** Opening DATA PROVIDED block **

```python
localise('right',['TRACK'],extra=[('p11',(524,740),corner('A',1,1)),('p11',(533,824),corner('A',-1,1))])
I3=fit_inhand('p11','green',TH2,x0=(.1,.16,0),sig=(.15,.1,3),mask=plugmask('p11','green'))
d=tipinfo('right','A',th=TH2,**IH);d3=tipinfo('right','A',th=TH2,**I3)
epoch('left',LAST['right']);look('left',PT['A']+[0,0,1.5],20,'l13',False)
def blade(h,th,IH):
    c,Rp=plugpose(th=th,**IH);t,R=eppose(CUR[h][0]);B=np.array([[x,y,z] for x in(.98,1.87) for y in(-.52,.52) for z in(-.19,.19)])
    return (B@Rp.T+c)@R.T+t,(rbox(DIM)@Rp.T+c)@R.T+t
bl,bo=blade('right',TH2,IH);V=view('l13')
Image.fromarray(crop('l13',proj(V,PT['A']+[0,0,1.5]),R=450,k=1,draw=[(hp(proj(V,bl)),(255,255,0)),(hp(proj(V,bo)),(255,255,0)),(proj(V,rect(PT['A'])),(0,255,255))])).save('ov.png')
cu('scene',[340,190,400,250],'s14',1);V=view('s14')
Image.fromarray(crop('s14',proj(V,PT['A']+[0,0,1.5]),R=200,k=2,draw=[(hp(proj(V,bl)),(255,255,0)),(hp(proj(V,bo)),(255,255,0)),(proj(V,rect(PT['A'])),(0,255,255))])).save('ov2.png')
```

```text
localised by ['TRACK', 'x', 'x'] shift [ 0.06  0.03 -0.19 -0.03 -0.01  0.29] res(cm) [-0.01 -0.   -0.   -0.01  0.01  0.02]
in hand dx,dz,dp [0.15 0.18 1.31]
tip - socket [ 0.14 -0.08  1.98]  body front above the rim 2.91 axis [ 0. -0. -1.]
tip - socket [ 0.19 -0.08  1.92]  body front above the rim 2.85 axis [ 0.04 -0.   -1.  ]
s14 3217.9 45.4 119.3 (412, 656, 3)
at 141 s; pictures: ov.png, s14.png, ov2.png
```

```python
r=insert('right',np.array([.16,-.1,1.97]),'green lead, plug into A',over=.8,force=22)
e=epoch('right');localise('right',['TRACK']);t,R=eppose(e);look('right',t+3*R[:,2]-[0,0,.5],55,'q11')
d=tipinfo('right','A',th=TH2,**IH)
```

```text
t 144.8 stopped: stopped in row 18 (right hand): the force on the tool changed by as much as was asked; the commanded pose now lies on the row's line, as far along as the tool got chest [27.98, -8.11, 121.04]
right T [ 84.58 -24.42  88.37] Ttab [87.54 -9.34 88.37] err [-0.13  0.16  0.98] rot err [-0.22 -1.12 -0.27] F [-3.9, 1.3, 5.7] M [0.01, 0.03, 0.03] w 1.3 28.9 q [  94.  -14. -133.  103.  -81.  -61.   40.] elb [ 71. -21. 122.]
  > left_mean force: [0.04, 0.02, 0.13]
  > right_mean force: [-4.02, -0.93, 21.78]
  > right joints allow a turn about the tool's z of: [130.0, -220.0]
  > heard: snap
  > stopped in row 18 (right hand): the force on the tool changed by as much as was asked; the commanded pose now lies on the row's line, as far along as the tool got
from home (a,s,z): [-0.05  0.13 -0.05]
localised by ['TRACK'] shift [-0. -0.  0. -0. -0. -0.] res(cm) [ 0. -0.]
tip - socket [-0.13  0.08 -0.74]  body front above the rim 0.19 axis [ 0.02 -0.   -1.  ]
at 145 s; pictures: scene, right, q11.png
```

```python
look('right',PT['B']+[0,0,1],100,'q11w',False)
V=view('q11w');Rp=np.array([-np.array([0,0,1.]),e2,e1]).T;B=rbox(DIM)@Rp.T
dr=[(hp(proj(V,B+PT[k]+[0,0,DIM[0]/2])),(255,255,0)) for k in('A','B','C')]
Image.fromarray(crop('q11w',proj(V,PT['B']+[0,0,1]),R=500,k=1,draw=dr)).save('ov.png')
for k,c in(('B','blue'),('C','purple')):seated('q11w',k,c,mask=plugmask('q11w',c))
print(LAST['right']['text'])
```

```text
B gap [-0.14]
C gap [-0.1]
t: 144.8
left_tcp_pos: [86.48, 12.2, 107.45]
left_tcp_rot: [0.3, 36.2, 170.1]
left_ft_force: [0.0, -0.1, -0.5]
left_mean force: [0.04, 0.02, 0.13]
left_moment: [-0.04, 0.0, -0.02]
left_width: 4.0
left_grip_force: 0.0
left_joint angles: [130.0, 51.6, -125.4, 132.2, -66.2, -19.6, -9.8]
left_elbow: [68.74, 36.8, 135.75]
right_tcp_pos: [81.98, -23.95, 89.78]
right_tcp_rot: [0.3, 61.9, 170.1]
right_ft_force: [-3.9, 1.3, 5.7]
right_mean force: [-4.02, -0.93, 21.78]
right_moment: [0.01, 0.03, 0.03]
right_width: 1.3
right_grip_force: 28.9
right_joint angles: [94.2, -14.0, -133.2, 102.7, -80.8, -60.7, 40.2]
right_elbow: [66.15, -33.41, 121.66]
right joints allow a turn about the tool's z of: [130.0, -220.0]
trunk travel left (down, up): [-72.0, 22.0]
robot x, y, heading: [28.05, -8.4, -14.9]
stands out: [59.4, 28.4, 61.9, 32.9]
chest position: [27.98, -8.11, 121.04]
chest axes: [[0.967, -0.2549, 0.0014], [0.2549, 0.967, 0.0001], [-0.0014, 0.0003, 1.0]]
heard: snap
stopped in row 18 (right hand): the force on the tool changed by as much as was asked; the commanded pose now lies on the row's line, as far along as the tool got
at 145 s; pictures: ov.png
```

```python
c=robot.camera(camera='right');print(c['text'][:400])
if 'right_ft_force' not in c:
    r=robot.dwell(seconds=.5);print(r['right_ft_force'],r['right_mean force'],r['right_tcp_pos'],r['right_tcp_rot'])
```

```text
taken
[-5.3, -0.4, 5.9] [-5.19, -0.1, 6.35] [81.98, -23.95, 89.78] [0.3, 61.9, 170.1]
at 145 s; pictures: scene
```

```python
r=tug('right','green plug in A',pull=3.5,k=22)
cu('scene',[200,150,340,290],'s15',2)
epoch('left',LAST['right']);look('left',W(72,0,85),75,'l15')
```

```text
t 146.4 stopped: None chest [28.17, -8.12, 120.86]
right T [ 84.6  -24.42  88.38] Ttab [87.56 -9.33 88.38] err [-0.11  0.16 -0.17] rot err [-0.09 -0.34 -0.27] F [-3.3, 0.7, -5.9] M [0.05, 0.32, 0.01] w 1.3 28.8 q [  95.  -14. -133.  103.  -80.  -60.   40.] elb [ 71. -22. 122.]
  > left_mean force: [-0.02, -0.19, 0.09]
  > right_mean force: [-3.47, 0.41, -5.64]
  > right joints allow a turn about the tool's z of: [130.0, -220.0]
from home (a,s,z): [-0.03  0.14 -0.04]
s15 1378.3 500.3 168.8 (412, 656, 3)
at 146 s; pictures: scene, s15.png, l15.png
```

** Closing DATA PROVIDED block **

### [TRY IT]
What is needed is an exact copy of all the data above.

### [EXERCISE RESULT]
```python
localise('right',['TRACK'],extra=[('p11',(524,740),corner('A',1,1)),('p11',(533,824),corner('A',-1,1))])
I3=fit_inhand('p11','green',TH2,x0=(.1,.16,0),sig=(.15,.1,3),mask=plugmask('p11','green'))
d=tipinfo('right','A',th=TH2,**IH);d3=tipinfo('right','A',th=TH2,**I3)
epoch('left',LAST['right']);look('left',PT['A']+[0,0,1.5],20,'l13',False)
def blade(h,th,IH):
    c,Rp=plugpose(th=th,**IH);t,R=eppose(CUR[h][0]);B=np.array([[x,y,z] for x in(.98,1.87) for y in(-.52,.52) for z in(-.19,.19)])
    return (B@Rp.T+c)@R.T+t,(rbox(DIM)@Rp.T+c)@R.T+t
bl,bo=blade('right',TH2,IH);V=view('l13')
Image.fromarray(crop('l13',proj(V,PT['A']+[0,0,1.5]),R=450,k=1,draw=[(hp(proj(V,bl)),(255,255,0)),(hp(proj(V,bo)),(255,255,0)),(proj(V,rect(PT['A'])),(0,255,255))])).save('ov.png')
cu('scene',[340,190,400,250],'s14',1);V=view('s14')
Image.fromarray(crop('s14',proj(V,PT['A']+[0,0,1.5]),R=200,k=2,draw=[(hp(proj(V,bl)),(255,255,0)),(hp(proj(V,bo)),(255,255,0)),(proj(V,rect(PT['A'])),(0,255,255))])).save('ov2.png')
```

```text
localised by ['TRACK', 'x', 'x'] shift [ 0.06  0.03 -0.19 -0.03 -0.01  0.29] res(cm) [-0.01 -0.   -0.   -0.01  0.01  0.02]
in hand dx,dz,dp [0.15 0.18 1.31]
tip - socket [ 0.14 -0.08  1.98]  body front above the rim 2.91 axis [ 0. -0. -1.]
tip - socket [ 0.19 -0.08  1.92]  body front above the rim 2.85 axis [ 0.04 -0.   -1.  ]
s14 3217.9 45.4 119.3 (412, 656, 3)
at 141 s; pictures: ov.png, s14.png, ov2.png
```

```python
r=insert('right',np.array([.16,-.1,1.97]),'green lead, plug into A',over=.8,force=22)
e=epoch('right');localise('right',['TRACK']);t,R=eppose(e);look('right',t+3*R[:,2]-[0,0,.5],55,'q11')
d=tipinfo('right','A',th=TH2,**IH)
```

```text
t 144.8 stopped: stopped in row 18 (right hand): the force on the tool changed by as much as was asked; the commanded pose now lies on the row's line, as far along as the tool got chest [27.98, -8.11, 121.04]
right T [ 84.58 -24.42  88.37] Ttab [87.54 -9.34 88.37] err [-0.13  0.16  0.98] rot err [-0.22 -1.12 -0.27] F [-3.9, 1.3, 5.7] M [0.01, 0.03, 0.03] w 1.3 28.9 q [  94.  -14. -133.  103.  -81.  -61.   40.] elb [ 71. -21. 122.]
  > left_mean force: [0.04, 0.02, 0.13]
  > right_mean force: [-4.02, -0.93, 21.78]
  > right joints allow a turn about the tool's z of: [130.0, -220.0]
  > heard: snap
  > stopped in row 18 (right hand): the force on the tool changed by as much as was asked; the commanded pose now lies on the row's line, as far along as the tool got
from home (a,s,z): [-0.05  0.13 -0.05]
localised by ['TRACK'] shift [-0. -0.  0. -0. -0. -0.] res(cm) [ 0. -0.]
tip - socket [-0.13  0.08 -0.74]  body front above the rim 0.19 axis [ 0.02 -0.   -1.  ]
at 145 s; pictures: scene, right, q11.png
```

```python
look('right',PT['B']+[0,0,1],100,'q11w',False)
V=view('q11w');Rp=np.array([-np.array([0,0,1.]),e2,e1]).T;B=rbox(DIM)@Rp.T
dr=[(hp(proj(V,B+PT[k]+[0,0,DIM[0]/2])),(255,255,0)) for k in('A','B','C')]
Image.fromarray(crop('q11w',proj(V,PT['B']+[0,0,1]),R=500,k=1,draw=dr)).save('ov.png')
for k,c in(('B','blue'),('C','purple')):seated('q11w',k,c,mask=plugmask('q11w',c))
print(LAST['right']['text'])
```

```text
B gap [-0.14]
C gap [-0.1]
t: 144.8
left_tcp_pos: [86.48, 12.2, 107.45]
left_tcp_rot: [0.3, 36.2, 170.1]
left_ft_force: [0.0, -0.1, -0.5]
left_mean force: [0.04, 0.02, 0.13]
left_moment: [-0.04, 0.0, -0.02]
left_width: 4.0
left_grip_force: 0.0
left_joint angles: [130.0, 51.6, -125.4, 132.2, -66.2, -19.6, -9.8]
left_elbow: [68.74, 36.8, 135.75]
right_tcp_pos: [81.98, -23.95, 89.78]
right_tcp_rot: [0.3, 61.9, 170.1]
right_ft_force: [-3.9, 1.3, 5.7]
right_mean force: [-4.02, -0.93, 21.78]
right_moment: [0.01, 0.03, 0.03]
right_width: 1.3
right_grip_force: 28.9
right_joint angles: [94.2, -14.0, -133.2, 102.7, -80.8, -60.7, 40.2]
right_elbow: [66.15, -33.41, 121.66]
right joints allow a turn about the tool's z of: [130.0, -220.0]
trunk travel left (down, up): [-72.0, 22.0]
robot x, y, heading: [28.05, -8.4, -14.9]
stands out: [59.4, 28.4, 61.9, 32.9]
chest position: [27.98, -8.11, 121.04]
chest axes: [[0.967, -0.2549, 0.0014], [0.2549, 0.967, 0.0001], [-0.0014, 0.0003, 1.0]]
heard: snap
stopped in row 18 (right hand): the force on the tool changed by as much as was asked; the commanded pose now lies on the row's line, as far along as the tool got
at 145 s; pictures: ov.png
```

```python
c=robot.camera(camera='right');print(c['text'][:400])
if 'right_ft_force' not in c:
    r=robot.dwell(seconds=.5);print(r['right_ft_force'],r['right_mean force'],r['right_tcp_pos'],r['right_tcp_rot'])
```

```text
taken
[-5.3, -0.4, 5.9] [-5.19, -0.1, 6.35] [81.98, -23.95, 89.78] [0.3, 61.9, 170.1]
at 145 s; pictures: scene
```

```python
r=tug('right','green plug in A',pull=3.5,k=22)
cu('scene',[200,150,340,290],'s15',2)
epoch('left',LAST['right']);look('left',W(72,0,85),75,'l15')
```

```text
t 146.4 stopped: None chest [28.17, -8.12, 120.86]
right T [ 84.6  -24.42  88.38] Ttab [87.56 -9.33 88.38] err [-0.11  0.16 -0.17] rot err [-0.09 -0.34 -0.27] F [-3.3, 0.7, -5.9] M [0.05, 0.32, 0.01] w 1.3 28.8 q [  95.  -14. -133.  103.  -80.  -60.   40.] elb [ 71. -22. 122.]
  > left_mean force: [-0.02, -0.19, 0.09]
  > right_mean force: [-3.47, 0.41, -5.64]
  > right joints allow a turn about the tool's z of: [130.0, -220.0]
from home (a,s,z): [-0.03  0.14 -0.04]
s15 1378.3 500.3 168.8 (412, 656, 3)
at 146 s; pictures: scene, s15.png, l15.png
```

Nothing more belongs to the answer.